Cunha Rodrigues afirma, em entrevista ao “Público” e à Renascença, que o recurso excessivo a este meio de investigação “hoje lesa direitos fundamentais”, devendo ser repensado e usado “segundo o princípio da proporcionalidade”

Maria Monteiro

Jornalista

O ex-Procurador-Geral da República, José Narciso Cunha Rodrigues, considera que “o país tem um problema com as escutas” e admite que há um excesso de utilização deste meio de investigação no sistema judicial português, segundo disse em entrevista ao programa Hora da Verdade, do “Público” e da Renascença.
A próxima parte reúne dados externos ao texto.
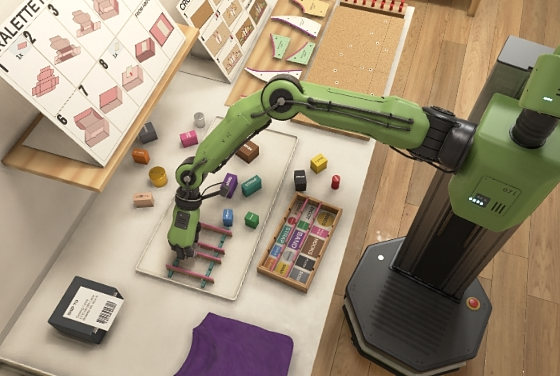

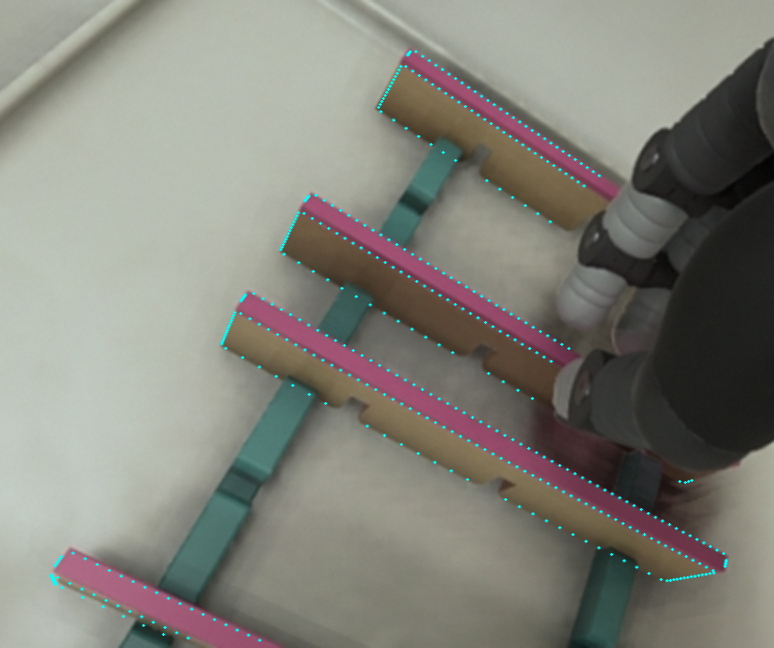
“Os meios tecnológicos evoluíram de tal maneira que os agentes da justiça se sentiram atraídos para, numa linguagem comum, investigar sentados”, declarou o magistrado, que entende que as escutas constituem “um meio de adquirir meios de prova” e não uma prova em si, leitura que é atualmente feita pela jurisprudência. “Não era essa a finalidade inicial”, realça.

Devido às suas caraterísticas como a “tendência para se expandir no tempo e no espaço”, abrangendo não só o visado pela investigação, mas “a família, amigos e pessoas que não têm nada que ver com o assunto”, as escutas configuram “uma matéria que hoje lesa direitos fundamentais e que devia ser analisada em profundidade”, afirma Cunha Rodrigues.
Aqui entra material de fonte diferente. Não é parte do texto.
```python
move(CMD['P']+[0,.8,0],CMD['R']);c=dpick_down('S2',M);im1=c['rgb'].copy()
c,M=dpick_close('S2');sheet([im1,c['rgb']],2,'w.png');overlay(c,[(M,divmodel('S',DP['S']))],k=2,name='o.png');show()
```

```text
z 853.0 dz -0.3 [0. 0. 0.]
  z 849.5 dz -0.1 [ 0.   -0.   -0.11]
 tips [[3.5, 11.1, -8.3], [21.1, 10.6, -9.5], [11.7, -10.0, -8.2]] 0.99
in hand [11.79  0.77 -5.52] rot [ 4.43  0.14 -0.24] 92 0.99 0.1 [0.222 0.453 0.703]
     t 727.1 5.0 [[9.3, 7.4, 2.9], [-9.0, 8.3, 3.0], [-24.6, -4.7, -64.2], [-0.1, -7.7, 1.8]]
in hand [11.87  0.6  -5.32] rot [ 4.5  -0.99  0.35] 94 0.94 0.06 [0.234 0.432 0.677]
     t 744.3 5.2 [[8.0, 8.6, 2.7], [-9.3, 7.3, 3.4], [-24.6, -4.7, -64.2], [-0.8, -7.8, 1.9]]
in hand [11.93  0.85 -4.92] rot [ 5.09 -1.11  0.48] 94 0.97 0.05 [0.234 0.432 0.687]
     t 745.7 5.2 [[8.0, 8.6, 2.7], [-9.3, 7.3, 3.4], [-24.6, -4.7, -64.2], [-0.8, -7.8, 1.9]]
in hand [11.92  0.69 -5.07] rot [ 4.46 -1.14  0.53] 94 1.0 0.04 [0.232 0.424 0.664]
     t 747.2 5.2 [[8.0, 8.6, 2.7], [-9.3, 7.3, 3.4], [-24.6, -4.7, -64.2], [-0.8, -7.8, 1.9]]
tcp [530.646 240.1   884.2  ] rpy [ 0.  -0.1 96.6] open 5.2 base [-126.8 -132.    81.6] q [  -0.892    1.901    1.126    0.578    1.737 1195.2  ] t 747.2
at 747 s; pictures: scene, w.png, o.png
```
“Todos os meios intrusivos da vida privada e da autonomia individual devem ser usados com parcimónia e segundo o princípio da proporcionalidade”, ressalta.

O ex-PGR rejeitou, por outro lado, a teoria de que há uma “campanha orquestrada” contra a Procuradoria-Geral da República, defendida por Lucília Gago na entrevista que deu recentemente à RTP. Cunha Rodrigues fala num outro fenómeno que considera relevante, a “espiral de silêncio, em que até um certo momento ninguém fala de ninguém e a partir daí todos replicam as mesmas coisas”, e que convive com o agenda setting no espaço público.

Além disso, o magistrado recusou a ideia de que há ingerência política na PGR e disse não recear que reformas “que alteram as condições de trabalho e as funções das magistraturas” venham a condicionar a independência e autonomia do Ministério Público (MP).

A propósito do fim do mandato de Lucília Gago, Cunha Rodrigues defendeu, ainda, que “um procurador-geral da República tem de ser tecnicamente muito competente e ter uma visão multicultural do direito, ter cultura, mundo e bom senso”.